Posted on 11/14/2004 7:42:14 AM PST by Valin

The Case for Democracy: The Power of Freedom to Overcome Tyranny and Terror by Natan Sharansky with Ron Dermer

Natan Sharansky surely numbers among the foremost champions of freedom of recent times. A leading voice of Soviet dissent during the 1970’s, he was largely responsible for transforming the demand that Soviet Jews be allowed to emigrate to Israel into the most influential protest movement in Soviet history. As a prisoner in the gulag, charged by the Kremlin with treason, Sharansky became a leading symbol of resistance to totalitarian brutality. During his nine years of incarceration—he was the first political prisoner released by Soviet leader Mikhail Gorbachev—he never compromised, never complained, and never lost hope in the inevitable triumph of his cause.

There were other dissidents whose courage and dedication to freedom were just as strong. But Sharansky played a uniquely important role in the process that culminated in the collapse of Communism and the disintegration of the Soviet Union. By insisting that emigration was an absolute right, Sharansky and other leaders of the movement for Soviet Jewry directly challenged a fundamental device of Communist control. The movement also challenged the premises of détente between the United States and the Soviet Union, persuading Americans like Senator Henry Jackson to push for legislation that conditioned trade with Moscow on its willingness to permit the emigration of Jews and other groups.

After his release and arrival in Israel, Sharansky devoted himself to the assimilation of the large contingent of Russian Jews that had arrived during the final years of the Soviet state. A founder of the Yisrael b’Aliyah party, which was established specifically to represent the interests of these new immigrants, he has served in the cabinets of both Labor and Likud governments, and is one of Israel’s most respected political leaders.

In The Case for Democracy, written together with the journalist Ron Dermer, Sharansky argues that only through the democratization of Palestinian society and the Arab world generally can a genuine peace be forged in the Middle East. In setting forth this thesis, he draws heavily on his experiences as a human-rights advocate in the Soviet Union. His contention is that the ideas and tactics responsible for democracy’s triumph during the cold war can be applied with equal effectiveness to the challenge of expanding freedom’s reach among Israel’s Arab neighbors.

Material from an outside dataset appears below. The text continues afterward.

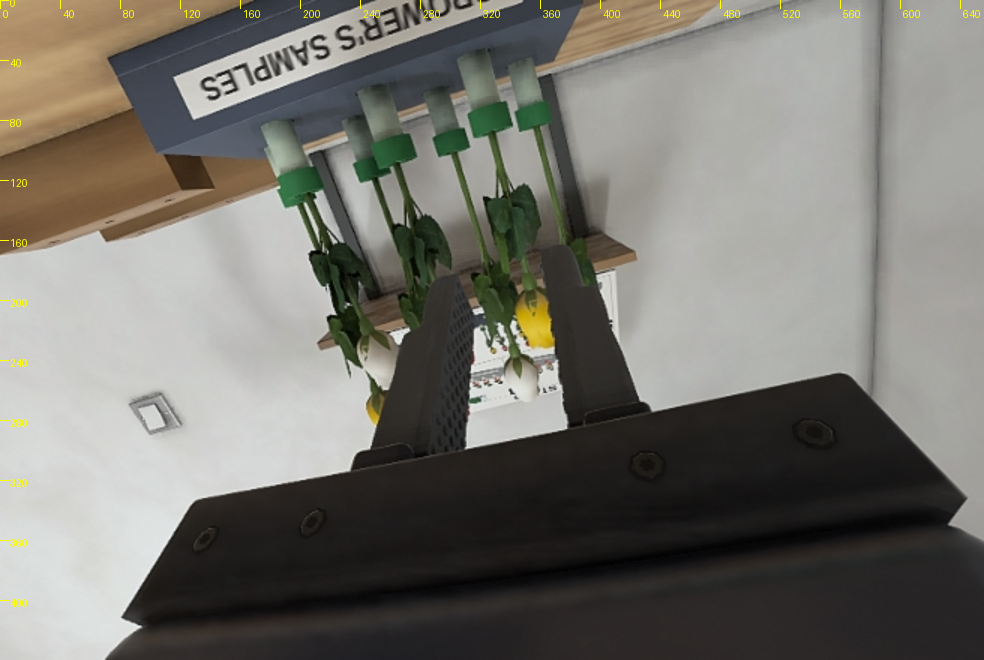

Sharansky cites an admonition by Andrei Sakharov, the spiritual leader of Soviet dissent: a state that mistreats its own people cannot be trusted to live in peace with its neighbors. To Sakharov, it was Soviet totalitarianism that bred the global environment of mistrust that defined the cold war. Similarly, Sharansky sees the authoritarian nature of the Palestinian Authority and the repressive regimes of other Arab states as the major roadblock to normal relations with Israel.

Sharansky has been sounding this theme since he began his involvement in Israeli public life. By his own account, he has urged four prime ministers—Shimon Peres and Ehud Barak of Labor and Benjamin Netanyahu and Ariel Sharon of Likud—to incorporate democratization into Israel’s negotiating position. In every case, he has been politely turned down. Ariel Sharon summed up the prevailing attitude when he told Sharansky that his ideas had “no place” in the brutal politics of the Middle East. Others called them a “utopian fantasy.”

Sharansky remains undeterred. Harking back to the cold war, he recalls how the first President Bush rejected his advice to adopt a policy that would encourage those forces, already well at work, that were leading to the breakup of the Soviet Union. Bush responded that such a policy would undermine Gorbachev and foment instability. In the end, the Soviet Union dissolved, Gorbachev was swept from power, and Bush appeared as the defender of a doomed and discredited system. The need for stability, Sharansky concluded, is one of the most misused arguments in political life. “In its name,” he writes, “autocrats are embraced, dictators are coddled, and tyrants are courted.”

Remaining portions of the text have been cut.